Hard-Line Policy Cannot Change North Korea

The simple reason why the North Korea policies pursued by past South Korean governments from both left and right have been so unsuccessful is that none of them took into consideration the characteristics of the North Korean system, according to a prominent overseas Korea expert.

On the 12th, Professor Andrei Lankov of Kookmin University gave a lecture at a seminar co-sponsored by the Hyundai Research Institute and South Korean daily newspaper the Joongang Ilbo, in which he explained more, “South Korean progressive factions tend to believe that the North Korea regime would be willing to start market reforms in the same way as China or Vietnam if the situation were right,” he claimed, “yet they cannot do that, because reform in and of itself threatens the raison d’etre of the whole regime.”

Meanwhile, he went on, the logic of hard-line North Korea policies on the conservative side of the debate is based on the notion that, early in the 1980s, U.S. President Reagan used pressure to expedite the collapse of the Soviet Union.

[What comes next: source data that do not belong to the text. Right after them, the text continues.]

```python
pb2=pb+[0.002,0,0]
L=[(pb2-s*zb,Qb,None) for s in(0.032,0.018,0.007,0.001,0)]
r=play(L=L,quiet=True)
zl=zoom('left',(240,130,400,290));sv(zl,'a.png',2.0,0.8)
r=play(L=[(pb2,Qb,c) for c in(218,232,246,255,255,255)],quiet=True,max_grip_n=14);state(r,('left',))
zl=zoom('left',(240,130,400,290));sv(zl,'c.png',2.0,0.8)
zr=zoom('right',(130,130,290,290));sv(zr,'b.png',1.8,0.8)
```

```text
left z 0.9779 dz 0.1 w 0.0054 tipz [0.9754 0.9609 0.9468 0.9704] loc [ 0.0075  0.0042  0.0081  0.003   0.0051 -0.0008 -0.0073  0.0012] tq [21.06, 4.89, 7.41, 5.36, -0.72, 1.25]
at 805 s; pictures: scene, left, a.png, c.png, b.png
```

However, Lankov insists that this is also untrue, and introduced an anecdote to back his point; when Alexander Yakovlev, a member of the Soviet Politburo in the 1980s and the so-called “Godfather of Glasnost” was asked whether Reagan’s policies had actually affected the Soviet Union’s collapse, he is said to have replied, “Nothing affected it.”

Instead, Lankov believes that the causes of the collapse of Soviet power were simple economic incompetence and the difficult daily lives of the people. When those people realized that their lives were falling well short of the standards available in other western countries, he asserts, they started to oppose the socialist system.

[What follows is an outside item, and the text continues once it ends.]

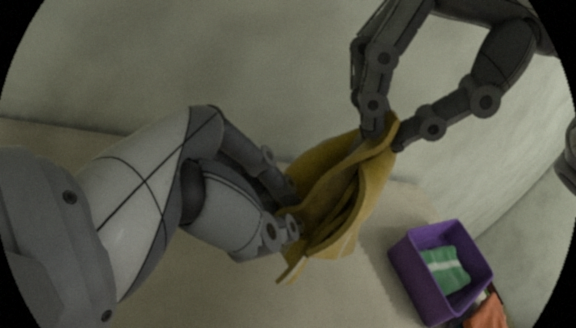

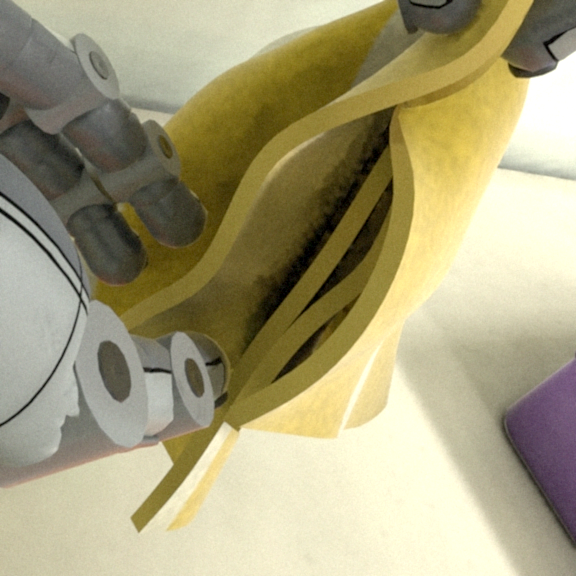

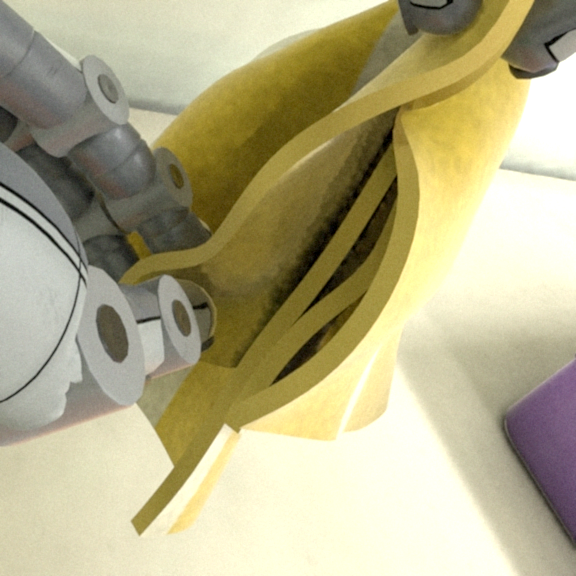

Additionally, Professor Lankov explained why he believes that international sanctions against North Korea have no chance of succeeding, “Although China, which does not want the North Korean regime to collapse, gives economic aid to North Korea, the more important reason is that international pressure only brings about the deterioration of average people’s lives, not those of the ruling classes.”

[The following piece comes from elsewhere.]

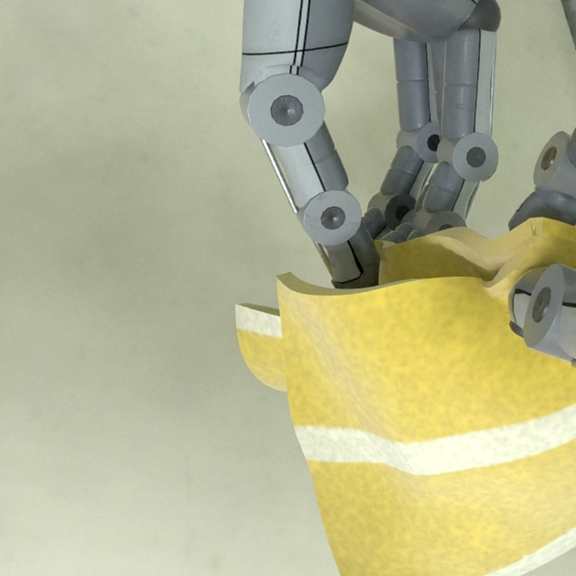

In conclusion, “The only solution to the North Korea problem is to change the North Korean people’s basic perspective of the world. They can learn that their country has fallen far behind and that the Kim Jong Il system of governance is ineffective through exchanges with foreign countries.”

Professor Lankov emphasized, “We need to show the North Korean people an alternative way of being ruled and simultaneously use diverse methods to provide them with the knowledge that the Kim regime does not want them to receive.”